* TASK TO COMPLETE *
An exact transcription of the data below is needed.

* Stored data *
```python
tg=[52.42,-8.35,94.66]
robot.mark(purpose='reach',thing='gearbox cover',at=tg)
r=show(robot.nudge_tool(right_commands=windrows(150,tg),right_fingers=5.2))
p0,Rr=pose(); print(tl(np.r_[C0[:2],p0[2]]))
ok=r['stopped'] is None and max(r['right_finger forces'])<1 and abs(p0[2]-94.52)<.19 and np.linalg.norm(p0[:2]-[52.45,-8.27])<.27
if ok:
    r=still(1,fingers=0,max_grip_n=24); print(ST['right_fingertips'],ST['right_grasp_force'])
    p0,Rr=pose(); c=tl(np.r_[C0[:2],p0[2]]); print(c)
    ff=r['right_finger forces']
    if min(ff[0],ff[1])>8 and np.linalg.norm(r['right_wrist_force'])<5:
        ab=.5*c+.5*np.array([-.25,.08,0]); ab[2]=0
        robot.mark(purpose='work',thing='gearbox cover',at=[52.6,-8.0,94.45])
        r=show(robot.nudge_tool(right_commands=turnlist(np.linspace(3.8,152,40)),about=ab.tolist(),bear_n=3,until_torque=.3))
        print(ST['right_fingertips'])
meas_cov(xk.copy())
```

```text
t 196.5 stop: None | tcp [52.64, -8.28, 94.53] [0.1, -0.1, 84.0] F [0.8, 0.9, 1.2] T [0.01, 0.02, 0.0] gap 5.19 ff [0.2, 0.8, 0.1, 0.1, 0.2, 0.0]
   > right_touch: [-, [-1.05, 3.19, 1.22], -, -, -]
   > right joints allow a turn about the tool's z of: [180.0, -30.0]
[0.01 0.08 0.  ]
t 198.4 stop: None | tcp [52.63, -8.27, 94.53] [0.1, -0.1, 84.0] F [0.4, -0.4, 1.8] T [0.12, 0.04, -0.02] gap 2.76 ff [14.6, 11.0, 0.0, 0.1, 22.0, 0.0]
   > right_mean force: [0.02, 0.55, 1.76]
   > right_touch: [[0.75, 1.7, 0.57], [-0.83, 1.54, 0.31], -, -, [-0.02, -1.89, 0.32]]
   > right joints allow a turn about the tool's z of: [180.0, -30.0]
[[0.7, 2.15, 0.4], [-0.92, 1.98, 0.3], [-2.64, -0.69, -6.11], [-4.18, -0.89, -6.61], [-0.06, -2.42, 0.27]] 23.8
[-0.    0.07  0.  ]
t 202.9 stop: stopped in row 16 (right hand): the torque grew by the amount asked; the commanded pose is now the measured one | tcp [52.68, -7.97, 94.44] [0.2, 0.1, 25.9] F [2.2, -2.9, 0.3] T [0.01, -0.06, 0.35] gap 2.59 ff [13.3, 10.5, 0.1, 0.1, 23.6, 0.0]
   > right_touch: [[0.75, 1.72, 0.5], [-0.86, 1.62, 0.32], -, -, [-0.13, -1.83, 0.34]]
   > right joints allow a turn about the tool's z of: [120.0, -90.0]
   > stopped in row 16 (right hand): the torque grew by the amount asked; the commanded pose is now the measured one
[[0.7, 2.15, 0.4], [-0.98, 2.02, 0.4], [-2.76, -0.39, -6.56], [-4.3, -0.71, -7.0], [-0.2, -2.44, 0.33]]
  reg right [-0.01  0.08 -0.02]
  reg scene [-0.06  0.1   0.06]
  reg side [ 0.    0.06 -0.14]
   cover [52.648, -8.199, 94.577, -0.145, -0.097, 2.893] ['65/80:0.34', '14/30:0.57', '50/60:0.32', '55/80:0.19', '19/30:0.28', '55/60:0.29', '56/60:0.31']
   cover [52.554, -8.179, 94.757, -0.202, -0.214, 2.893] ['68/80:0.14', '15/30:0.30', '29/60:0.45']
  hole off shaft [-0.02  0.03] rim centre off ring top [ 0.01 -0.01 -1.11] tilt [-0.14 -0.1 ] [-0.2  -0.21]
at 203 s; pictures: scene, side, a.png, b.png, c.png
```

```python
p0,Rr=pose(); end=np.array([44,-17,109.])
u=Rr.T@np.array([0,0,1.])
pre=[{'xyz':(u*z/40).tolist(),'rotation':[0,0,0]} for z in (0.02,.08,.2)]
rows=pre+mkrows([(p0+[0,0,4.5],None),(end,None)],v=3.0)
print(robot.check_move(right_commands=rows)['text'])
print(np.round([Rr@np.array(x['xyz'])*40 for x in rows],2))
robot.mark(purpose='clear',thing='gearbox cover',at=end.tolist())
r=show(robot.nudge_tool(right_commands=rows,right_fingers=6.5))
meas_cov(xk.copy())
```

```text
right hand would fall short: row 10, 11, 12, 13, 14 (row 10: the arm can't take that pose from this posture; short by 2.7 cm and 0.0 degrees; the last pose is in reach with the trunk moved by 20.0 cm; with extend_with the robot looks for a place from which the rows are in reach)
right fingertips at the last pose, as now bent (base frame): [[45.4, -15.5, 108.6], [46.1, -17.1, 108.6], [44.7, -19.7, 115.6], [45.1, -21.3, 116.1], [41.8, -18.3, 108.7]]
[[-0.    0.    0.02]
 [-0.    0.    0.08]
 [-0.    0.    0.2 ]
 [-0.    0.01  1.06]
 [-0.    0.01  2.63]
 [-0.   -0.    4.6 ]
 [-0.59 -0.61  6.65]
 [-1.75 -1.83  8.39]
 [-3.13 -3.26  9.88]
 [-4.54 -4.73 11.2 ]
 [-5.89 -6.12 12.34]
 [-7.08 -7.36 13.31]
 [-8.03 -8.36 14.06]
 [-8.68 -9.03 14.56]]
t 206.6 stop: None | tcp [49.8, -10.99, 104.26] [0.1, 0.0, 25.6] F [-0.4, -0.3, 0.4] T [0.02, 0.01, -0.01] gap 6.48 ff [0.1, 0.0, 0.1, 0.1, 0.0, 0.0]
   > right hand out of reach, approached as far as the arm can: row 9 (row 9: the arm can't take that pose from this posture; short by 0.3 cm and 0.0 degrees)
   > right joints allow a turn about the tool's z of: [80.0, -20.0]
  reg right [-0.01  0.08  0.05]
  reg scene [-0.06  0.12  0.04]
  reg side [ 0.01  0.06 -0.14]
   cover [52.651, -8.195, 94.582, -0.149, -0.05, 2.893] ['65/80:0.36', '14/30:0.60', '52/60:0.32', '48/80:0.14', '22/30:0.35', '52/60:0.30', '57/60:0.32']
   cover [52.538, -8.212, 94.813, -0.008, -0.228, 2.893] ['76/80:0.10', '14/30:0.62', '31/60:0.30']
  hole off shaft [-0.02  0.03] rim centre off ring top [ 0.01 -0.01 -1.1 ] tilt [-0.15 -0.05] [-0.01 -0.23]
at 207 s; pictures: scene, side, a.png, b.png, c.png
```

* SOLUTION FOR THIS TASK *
```python
tg=[52.42,-8.35,94.66]
robot.mark(purpose='reach',thing='gearbox cover',at=tg)
r=show(robot.nudge_tool(right_commands=windrows(150,tg),right_fingers=5.2))
p0,Rr=pose(); print(tl(np.r_[C0[:2],p0[2]]))
ok=r['stopped'] is None and max(r['right_finger forces'])<1 and abs(p0[2]-94.52)<.19 and np.linalg.norm(p0[:2]-[52.45,-8.27])<.27
if ok:
    r=still(1,fingers=0,max_grip_n=24); print(ST['right_fingertips'],ST['right_grasp_force'])
    p0,Rr=pose(); c=tl(np.r_[C0[:2],p0[2]]); print(c)
    ff=r['right_finger forces']
    if min(ff[0],ff[1])>8 and np.linalg.norm(r['right_wrist_force'])<5:
        ab=.5*c+.5*np.array([-.25,.08,0]); ab[2]=0
        robot.mark(purpose='work',thing='gearbox cover',at=[52.6,-8.0,94.45])
        r=show(robot.nudge_tool(right_commands=turnlist(np.linspace(3.8,152,40)),about=ab.tolist(),bear_n=3,until_torque=.3))
        print(ST['right_fingertips'])
meas_cov(xk.copy())
```

```text
t 196.5 stop: None | tcp [52.64, -8.28, 94.53] [0.1, -0.1, 84.0] F [0.8, 0.9, 1.2] T [0.01, 0.02, 0.0] gap 5.19 ff [0.2, 0.8, 0.1, 0.1, 0.2, 0.0]
   > right_touch: [-, [-1.05, 3.19, 1.22], -, -, -]
   > right joints allow a turn about the tool's z of: [180.0, -30.0]
[0.01 0.08 0.  ]
t 198.4 stop: None | tcp [52.63, -8.27, 94.53] [0.1, -0.1, 84.0] F [0.4, -0.4, 1.8] T [0.12, 0.04, -0.02] gap 2.76 ff [14.6, 11.0, 0.0, 0.1, 22.0, 0.0]
   > right_mean force: [0.02, 0.55, 1.76]
   > right_touch: [[0.75, 1.7, 0.57], [-0.83, 1.54, 0.31], -, -, [-0.02, -1.89, 0.32]]
   > right joints allow a turn about the tool's z of: [180.0, -30.0]
[[0.7, 2.15, 0.4], [-0.92, 1.98, 0.3], [-2.64, -0.69, -6.11], [-4.18, -0.89, -6.61], [-0.06, -2.42, 0.27]] 23.8
[-0.    0.07  0.  ]
t 202.9 stop: stopped in row 16 (right hand): the torque grew by the amount asked; the commanded pose is now the measured one | tcp [52.68, -7.97, 94.44] [0.2, 0.1, 25.9] F [2.2, -2.9, 0.3] T [0.01, -0.06, 0.35] gap 2.59 ff [13.3, 10.5, 0.1, 0.1, 23.6, 0.0]
   > right_touch: [[0.75, 1.72, 0.5], [-0.86, 1.62, 0.32], -, -, [-0.13, -1.83, 0.34]]
   > right joints allow a turn about the tool's z of: [120.0, -90.0]
   > stopped in row 16 (right hand): the torque grew by the amount asked; the commanded pose is now the measured one
[[0.7, 2.15, 0.4], [-0.98, 2.02, 0.4], [-2.76, -0.39, -6.56], [-4.3, -0.71, -7.0], [-0.2, -2.44, 0.33]]
  reg right [-0.01  0.08 -0.02]
  reg scene [-0.06  0.1   0.06]
  reg side [ 0.    0.06 -0.14]
   cover [52.648, -8.199, 94.577, -0.145, -0.097, 2.893] ['65/80:0.34', '14/30:0.57', '50/60:0.32', '55/80:0.19', '19/30:0.28', '55/60:0.29', '56/60:0.31']
   cover [52.554, -8.179, 94.757, -0.202, -0.214, 2.893] ['68/80:0.14', '15/30:0.30', '29/60:0.45']
  hole off shaft [-0.02  0.03] rim centre off ring top [ 0.01 -0.01 -1.11] tilt [-0.14 -0.1 ] [-0.2  -0.21]
at 203 s; pictures: scene, side, a.png, b.png, c.png
```

```python
p0,Rr=pose(); end=np.array([44,-17,109.])
u=Rr.T@np.array([0,0,1.])
pre=[{'xyz':(u*z/40).tolist(),'rotation':[0,0,0]} for z in (0.02,.08,.2)]
rows=pre+mkrows([(p0+[0,0,4.5],None),(end,None)],v=3.0)
print(robot.check_move(right_commands=rows)['text'])
print(np.round([Rr@np.array(x['xyz'])*40 for x in rows],2))
robot.mark(purpose='clear',thing='gearbox cover',at=end.tolist())
r=show(robot.nudge_tool(right_commands=rows,right_fingers=6.5))
meas_cov(xk.copy())
```

```text
right hand would fall short: row 10, 11, 12, 13, 14 (row 10: the arm can't take that pose from this posture; short by 2.7 cm and 0.0 degrees; the last pose is in reach with the trunk moved by 20.0 cm; with extend_with the robot looks for a place from which the rows are in reach)
right fingertips at the last pose, as now bent (base frame): [[45.4, -15.5, 108.6], [46.1, -17.1, 108.6], [44.7, -19.7, 115.6], [45.1, -21.3, 116.1], [41.8, -18.3, 108.7]]
[[-0.    0.    0.02]
 [-0.    0.    0.08]
 [-0.    0.    0.2 ]
 [-0.    0.01  1.06]
 [-0.    0.01  2.63]
 [-0.   -0.    4.6 ]
 [-0.59 -0.61  6.65]
 [-1.75 -1.83  8.39]
 [-3.13 -3.26  9.88]
 [-4.54 -4.73 11.2 ]
 [-5.89 -6.12 12.34]
 [-7.08 -7.36 13.31]
 [-8.03 -8.36 14.06]
 [-8.68 -9.03 14.56]]
t 206.6 stop: None | tcp [49.8, -10.99, 104.26] [0.1, 0.0, 25.6] F [-0.4, -0.3, 0.4] T [0.02, 0.01, -0.01] gap 6.48 ff [0.1, 0.0, 0.1, 0.1, 0.0, 0.0]
   > right hand out of reach, approached as far as the arm can: row 9 (row 9: the arm can't take that pose from this posture; short by 0.3 cm and 0.0 degrees)
   > right joints allow a turn about the tool's z of: [80.0, -20.0]
  reg right [-0.01  0.08  0.05]
  reg scene [-0.06  0.12  0.04]
  reg side [ 0.01  0.06 -0.14]
   cover [52.651, -8.195, 94.582, -0.149, -0.05, 2.893] ['65/80:0.36', '14/30:0.60', '52/60:0.32', '48/80:0.14', '22/30:0.35', '52/60:0.30', '57/60:0.32']
   cover [52.538, -8.212, 94.813, -0.008, -0.228, 2.893] ['76/80:0.10', '14/30:0.62', '31/60:0.30']
  hole off shaft [-0.02  0.03] rim centre off ring top [ 0.01 -0.01 -1.1 ] tilt [-0.15 -0.05] [-0.01 -0.23]
at 207 s; pictures: scene, side, a.png, b.png, c.png
```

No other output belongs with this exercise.